Thanks for your suggestion. I got it. And I’m wondering whether we can calculate the %Area of DAB by doing color deconvolution.
MicroscopyRA (old Qupath forum) via Image.sc Forum <email@example.com> 於 2020年5月18日 週一 下午10:23寫道：
I generally do that by keeping the “expected spot size” at 1, min spot size at 1, and using the
Estimated spot count/Cell Area*100
as a new measurement. Note that this does exclude tiny speckles of DAB, but usually for this type of measurement I have found that to be a good thing, as I am looking for large contiguous regions of stain, not ISH spots.
It does require scripting, but there are plenty of examples of that floating around. Collected a few here.
See the Making measurements section.
Can we quantify analysis by %Area after color deconvolution with DAB segment? Thx!
If you only want to do percent area, without cell counts, that is even easier (once you have set your color deconvolution correctly) using the Thresholding tool.

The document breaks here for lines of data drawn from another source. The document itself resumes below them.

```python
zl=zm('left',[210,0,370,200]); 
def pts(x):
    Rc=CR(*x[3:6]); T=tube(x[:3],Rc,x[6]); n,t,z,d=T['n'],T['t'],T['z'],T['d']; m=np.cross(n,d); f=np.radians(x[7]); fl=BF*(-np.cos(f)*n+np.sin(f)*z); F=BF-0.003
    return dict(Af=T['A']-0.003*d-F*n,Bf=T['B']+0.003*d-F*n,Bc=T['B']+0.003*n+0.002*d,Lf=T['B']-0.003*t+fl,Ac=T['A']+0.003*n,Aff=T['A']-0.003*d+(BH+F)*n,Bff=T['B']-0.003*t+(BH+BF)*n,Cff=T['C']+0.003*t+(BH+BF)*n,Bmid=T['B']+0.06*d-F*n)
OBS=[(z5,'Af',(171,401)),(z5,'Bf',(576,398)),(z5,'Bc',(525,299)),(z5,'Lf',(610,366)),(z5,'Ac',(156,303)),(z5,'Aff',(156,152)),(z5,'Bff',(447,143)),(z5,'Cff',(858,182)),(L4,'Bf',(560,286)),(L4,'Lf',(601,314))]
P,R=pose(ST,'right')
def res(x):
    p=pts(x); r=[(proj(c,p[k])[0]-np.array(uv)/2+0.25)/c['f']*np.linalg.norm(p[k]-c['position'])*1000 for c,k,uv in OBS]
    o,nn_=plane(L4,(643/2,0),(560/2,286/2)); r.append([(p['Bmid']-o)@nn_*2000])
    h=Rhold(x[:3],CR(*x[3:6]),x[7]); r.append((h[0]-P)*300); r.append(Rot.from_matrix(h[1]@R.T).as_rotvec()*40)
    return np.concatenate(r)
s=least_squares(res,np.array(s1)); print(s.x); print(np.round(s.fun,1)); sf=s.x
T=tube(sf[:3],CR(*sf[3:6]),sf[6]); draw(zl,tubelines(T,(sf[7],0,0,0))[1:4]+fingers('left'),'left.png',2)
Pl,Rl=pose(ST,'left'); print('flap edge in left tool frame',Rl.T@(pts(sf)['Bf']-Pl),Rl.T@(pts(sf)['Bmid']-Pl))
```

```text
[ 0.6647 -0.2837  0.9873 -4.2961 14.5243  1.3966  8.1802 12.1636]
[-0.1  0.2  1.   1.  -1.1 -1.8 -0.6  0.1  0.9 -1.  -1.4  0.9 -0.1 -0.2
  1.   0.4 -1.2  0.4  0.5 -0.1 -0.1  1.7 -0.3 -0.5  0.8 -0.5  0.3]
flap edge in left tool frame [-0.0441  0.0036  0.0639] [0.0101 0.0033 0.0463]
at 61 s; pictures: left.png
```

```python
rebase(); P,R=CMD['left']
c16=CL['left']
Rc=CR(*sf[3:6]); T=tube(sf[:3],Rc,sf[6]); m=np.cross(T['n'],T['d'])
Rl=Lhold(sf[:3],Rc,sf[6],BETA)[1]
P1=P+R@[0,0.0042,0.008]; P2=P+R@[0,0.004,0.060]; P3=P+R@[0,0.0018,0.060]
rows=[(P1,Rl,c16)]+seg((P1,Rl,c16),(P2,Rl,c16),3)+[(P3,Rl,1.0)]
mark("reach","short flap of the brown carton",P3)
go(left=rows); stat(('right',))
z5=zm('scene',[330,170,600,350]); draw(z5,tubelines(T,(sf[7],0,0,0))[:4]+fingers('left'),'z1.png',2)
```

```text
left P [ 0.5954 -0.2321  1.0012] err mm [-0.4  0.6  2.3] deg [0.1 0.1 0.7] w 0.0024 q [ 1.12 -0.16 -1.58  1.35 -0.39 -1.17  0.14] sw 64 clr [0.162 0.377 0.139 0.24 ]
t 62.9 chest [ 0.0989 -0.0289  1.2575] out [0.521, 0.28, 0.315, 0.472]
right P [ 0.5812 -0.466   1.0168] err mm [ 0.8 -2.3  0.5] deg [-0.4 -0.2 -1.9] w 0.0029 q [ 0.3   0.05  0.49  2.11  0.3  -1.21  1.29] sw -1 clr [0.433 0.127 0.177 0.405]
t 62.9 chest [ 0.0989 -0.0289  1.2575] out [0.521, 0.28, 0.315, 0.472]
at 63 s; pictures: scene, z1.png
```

The options for thresholding a brightfield image now include the color deconvolution channels. So you can either get percentage information within an annotated area (which you could also create with another thresholder. For example a tissue detection thresholder followed by a DAB thresholder), or create objects based on a threshold and do further processing with those.
Many thanks! %Area seems much easier, but I’m not sure whether it can be accepted by experts or magazine.